Параграф двенадцатый Безбожный быт
Так он ее и не догнал. И из виртуальной реальности он выпал, как ребенок из люльки, и поранил не лицо и коленки, а душу. Он оказался в том же самом положении, в каком пребывал перед молитвой Богу. Тот, как и следует Господу, ему не помог, и поэт, нахлебавшись до рвотного состояния все того же быта, продолжал играть, определяя ситуацию футбольным жаргоном, роль «центр-пенделя за воротами». А рассказано обо всей этой скучной истории вкусными стихами с такими метафорами, аллегориями, сравнениями, которые нанизаны, как сахарные баранки и кренделя, на гнилую бечевку сюжета. Поэт пришел в свой дом, в их общий дом и сразу почувствовал что-то неладное. То, что в эту ночь она была с другим, было ясно и к этому он притерпелся. Он почувствовал, что ее любовь к нему умерла:
Послушай,
все равно
не спрячешь трупа.
Страшное слово на голову лавь!
Все равно
твой каждый мускул
как в рупор
трубит:
умерла, умерла, умерла!
Нет,
ответь.
Не лги!
(Как я такой уйду назад?)
Ямами двух могил
вырылись в лице твоем глаза.
Могилы глубятся.
Нету дна там.
Кажется,
рухну с помоста дней.
Я душу над пропастью натянул канатом,
жонглируя словами, закачался над ней. (1: 205.206)

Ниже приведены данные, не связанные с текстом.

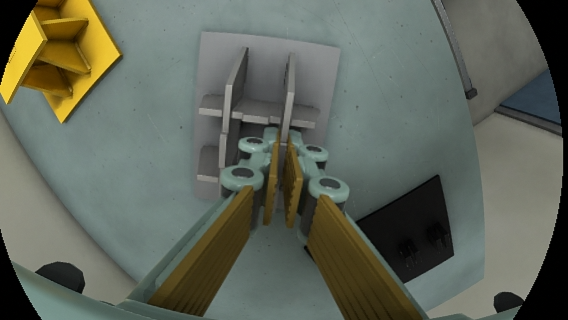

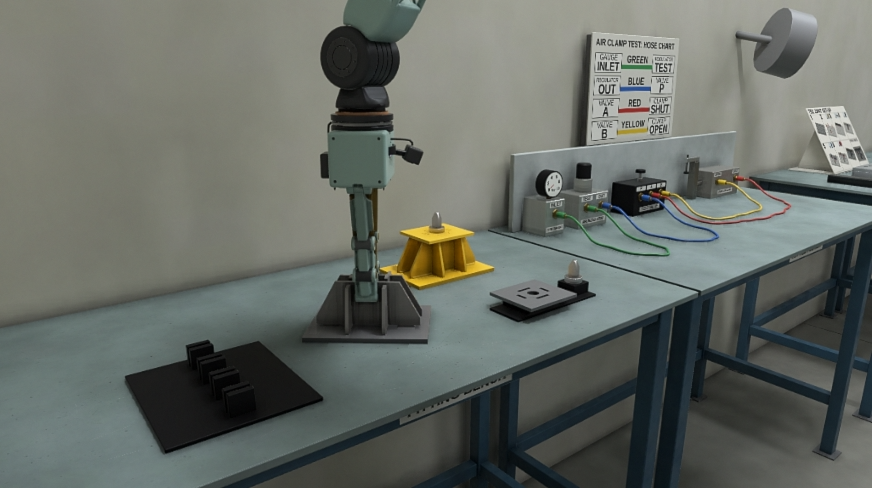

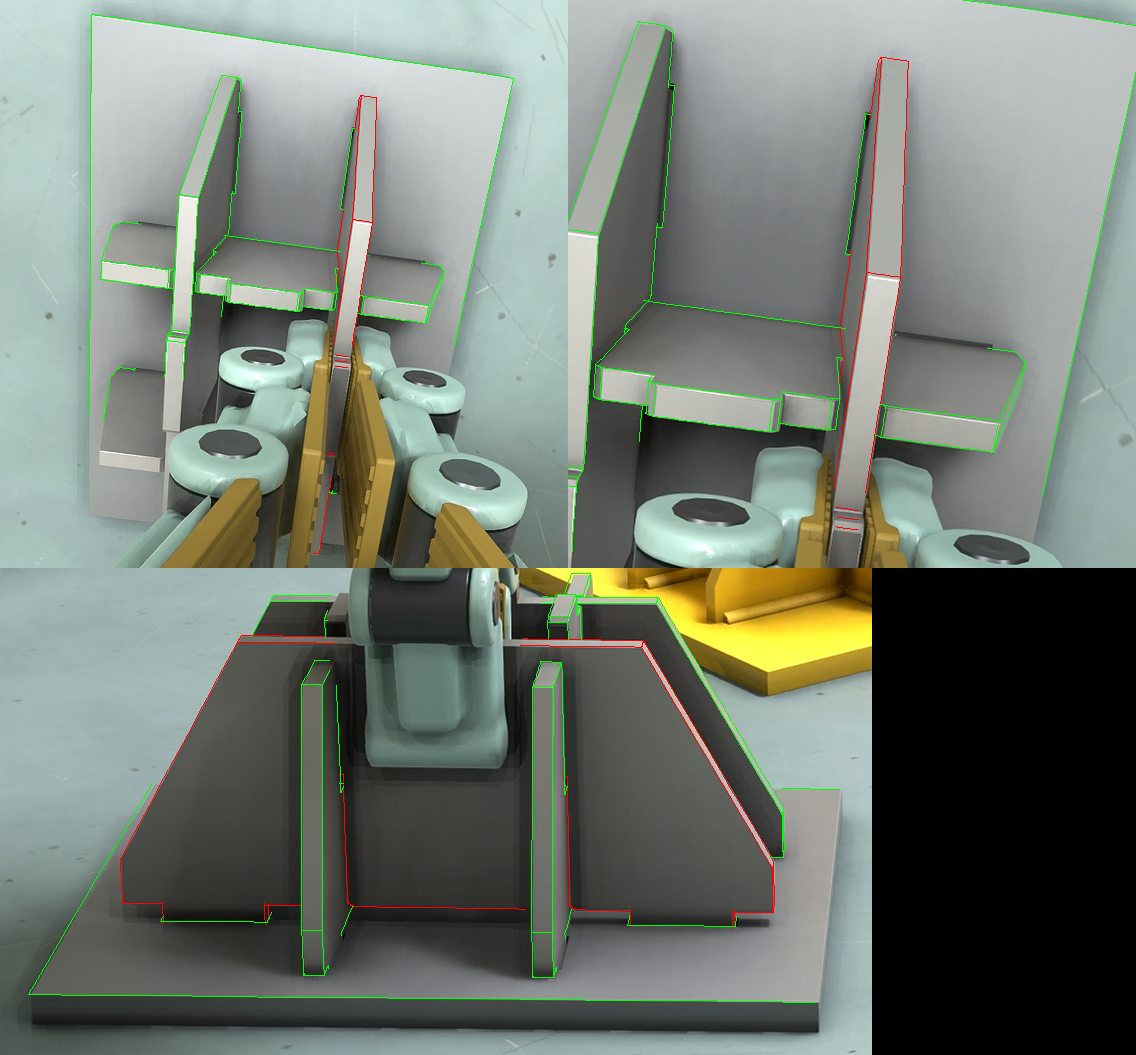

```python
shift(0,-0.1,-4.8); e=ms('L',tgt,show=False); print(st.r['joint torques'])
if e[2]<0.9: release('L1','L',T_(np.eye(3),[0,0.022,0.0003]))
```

Бог Маяковскому и на этот раз не помог: ни его не казнил, ни ее не возвратил в преисподнюю. Она осталась с другим. Призналась, что охладела к поэту и что его «очередь» в их «тройственной» любви, может быть, вообще никогда не наступит. А Господь, спасибо Ему, еще раз промолчал. Кармен, героиня Мериме и Бизе, с оперных сцен Европы пела как гимн женщины: «Любовь свободна».
Ревнуй, не ревнуй, ничего не поможет. И величие любви мужчины, как и женщины, выражено в словах советской песни: «не страшно, если кто тебя разлюбит, куда страшней, когда разлюбишь ты»:
Любовь мою
как апостол во время оно,
по тысяче тысяч разнесу дорог.
Тебе в веках уготована корона,
а в короне слова мои —
радугой судорог. (1: 206)
Было бы издевкой над поэтом, над поэзией сводить содержание великого творения к банальной топографии – отправной и конечной станции сюжета. Происходили события – поступки, мысли, чувства, фантазии, и разговор с Богом, и сновидческий бег за ускользающей женщиной-«воровкой»:
Сердце обокравшая
всего его лишив,
вымучившая душу в бреду мою,
прими мой дар, дорогая,
больше я, может быть, ничего не придумаю. (1: 207)
Это вопрос поэтического метода: Маяковский берет факт, живой и трепещущий, и, отталкиваясь от него, переключает его в реальность фантазии, именно в реальность, ибо в ней происходит все то, что могло произойти на самом деле, что фактически и происходит в душах действующих лиц с дырявой мимикрией. Под конец Маяковский, не выпустив шасси, приземляет самолет фантазии пузом фюзеляжа на островок реального фактика, который за время полета еще более скукожился. И о нем – о факте аэродрома, взлета и посадки вообще бы не стоило говорить, если бы не полет фантазии, благодаря которому мы испытали крутые виражи любви, бочки, иммельманы, болтанку, воздушные ямы, стремительный набор высоты, как любовное упоение, после чего самолет фантазии срывался в пике (расплата за упоение) и выходил из пике, чтобы скучно, до самой посадки, планировать над зарослями чертополоха.
Луначарский, как я уже сказал, назвал «Флейту» позвоночным столбом всей мировой лирической поэзии. Может быть, следовало добавить – той любовной лирики, в которой отразились не тривиальные перепады настроений влюбленных, той, что сам Маяковский выразил в другой своей поэме словами «страшно – не любить, ужас – не сметь», когда сам любишь. О такой трагической любви и поведал Маяковский. Счастливчикам «Флейта» ни к чему. «Флейта» ценна еще и тем, что создавалась во время Первой мировой. В России, когда гремели пушки, муза Маяковского не молчала.